Au fil du temps, le général No Pity multiplie les incursions dans le Bui, où il force plusieurs factions séparatistes mineures à s'unifier au sein des Bui Unity Warriors. En coopération avec les Forces de défense de l'Ambazonie (FDA), il réussit même à convaincre des éléments des Bui Warriors, un autre groupe rebelle, de se séparer et de rejoindre les Bui Unity Warriors. La nouvelle formation est fondée officiellement en janvier 2022 et est dirigée par le général Mad Dog[18],[19]. Cette nouvelle formation est considérée comme faisant partie des FDA, ce qui montre sa loyauté envers le général No Pity. À ce moment-là, il n'est plus à la tête des Forces de restauration de l'Ambazonie, un commandement qui est assuré par Oliver Lekeaka, chef de la milice Red Dragon. Le chef des Bui Warriors, le « Maréchal » Insobu, considère la formation des Bui Unity Warriors comme une menace. Il attaque alors les forces du général No Pity[20]. Le mois suivant, les conflits intra-rebelles continuent à s'intensifier, alors que le gouvernement intérimaire de l'Ambazonie se divise et que ses anciens partisans commencent à se battre entre eux. Le général Mad Dog commencé à attaquer les partisans d'Oliver Lekeaka à Kumbo[11], tandis que le général No Pity mobilise les Bui Unity Warriors dans la bataille contre les Bui Warriors. Ses hommes réussissent à tuer Insobu le 8 avril 2022[18],[20]. Cette opération est accueillie avec un soulagement par la population locale, car Insobu était devenu de plus en plus violent envers les civils locaux, par le biais d'enlèvements et de menaces[18].

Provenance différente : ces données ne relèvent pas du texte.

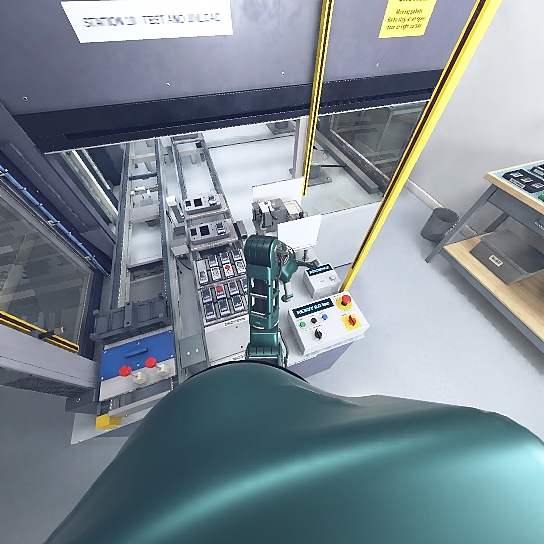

En juin 2022, le général No Pity mène l'attaque de Njitapon, un poste frontière entre le Ngo-Ketunjia et le Noun dans la région de l'Ouest, tuant ainsi cinq gendarmes[21]. Le mois suivant, Oliver Lekeaka, chef de la milice Red Dragon est tué. Le général No Pity devient alors le plus important leader actif de la milice séparatiste[22].

Au début du mois d'août, il mène une offensive contre les camps de l'armée à Oku. L'attaque est repoussée et le commandant séparatiste aurait été blessé au combat[23]. Plusieurs membres de sa milice sont tués. Le média Bareta News est allé jusqu'à qualifier cet affrontement de « Waterloo » du général No Pity[24]. Après ces événements, le général No Pity a disparu des radars pendant plusieurs mois.

Le 28 janvier 2023, il réapparait dans une vidéo où il déclare que « trois camions » de soldats ont attaqué son bastion de Bambalang deux jours auparavant, mais qu'ils ont été repoussés avec de lourdes pertes[25].

Fin mai 2023, son frère Sylvester Mbashie se rend aux autorités[26]. Lorsque les responsables militaires interrogent ce dernier, celui-ci aurait affirmé que le général No Pity avait été tué lors d'un raid sur le village de Baba I dans le Ngo-Ketunjia. Selon ce récit, Sylvester Mbashie s'était rendu parce qu'il avait été battu par Njibongwe Derick (le marabout du général No Pity) lors de la succession qui avait suivi pour le commandement des Bambalang Marine Forces[27],[28]. En juillet 2023, le journaliste du quotidien Le Jour, Haman Mana et le préfet du Ngo-Ketunjia, Quetong Anderson Kongeh soutiennent l'affirmation selon laquelle le général No Pity avait été tué[29].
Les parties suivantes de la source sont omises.